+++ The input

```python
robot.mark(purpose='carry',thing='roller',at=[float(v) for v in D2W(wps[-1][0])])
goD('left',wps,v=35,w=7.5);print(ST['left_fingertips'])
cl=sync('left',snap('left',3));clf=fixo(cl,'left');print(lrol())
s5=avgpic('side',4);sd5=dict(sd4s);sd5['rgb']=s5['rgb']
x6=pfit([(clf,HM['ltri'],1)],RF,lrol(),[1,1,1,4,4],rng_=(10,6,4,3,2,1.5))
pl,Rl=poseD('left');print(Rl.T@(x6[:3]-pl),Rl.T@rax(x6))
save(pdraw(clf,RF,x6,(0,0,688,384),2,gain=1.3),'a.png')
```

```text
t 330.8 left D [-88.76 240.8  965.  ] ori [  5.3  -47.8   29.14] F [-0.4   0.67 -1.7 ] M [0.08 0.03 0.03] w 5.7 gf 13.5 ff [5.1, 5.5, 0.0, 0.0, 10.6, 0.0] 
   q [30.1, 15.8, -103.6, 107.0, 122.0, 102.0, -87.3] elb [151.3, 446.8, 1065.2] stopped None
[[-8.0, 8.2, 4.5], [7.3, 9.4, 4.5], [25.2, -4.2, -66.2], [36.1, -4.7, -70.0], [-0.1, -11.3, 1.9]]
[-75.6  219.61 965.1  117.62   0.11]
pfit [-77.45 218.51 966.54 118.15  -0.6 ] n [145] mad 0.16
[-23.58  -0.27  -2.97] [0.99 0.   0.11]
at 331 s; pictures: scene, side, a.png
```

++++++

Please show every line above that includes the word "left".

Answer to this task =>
goD('left',wps,v=35,w=7.5);print(ST['left_fingertips'])
cl=sync('left',snap('left',3));clf=fixo(cl,'left');print(lrol())
pl,Rl=poseD('left');print(Rl.T@(x6[:3]-pl),Rl.T@rax(x6))
t 330.8 left D [-88.76 240.8  965.  ] ori [  5.3  -47.8   29.14] F [-0.4   0.67 -1.7 ] M [0.08 0.03 0.03] w 5.7 gf 13.5 ff [5.1, 5.5, 0.0, 0.0, 10.6, 0.0] 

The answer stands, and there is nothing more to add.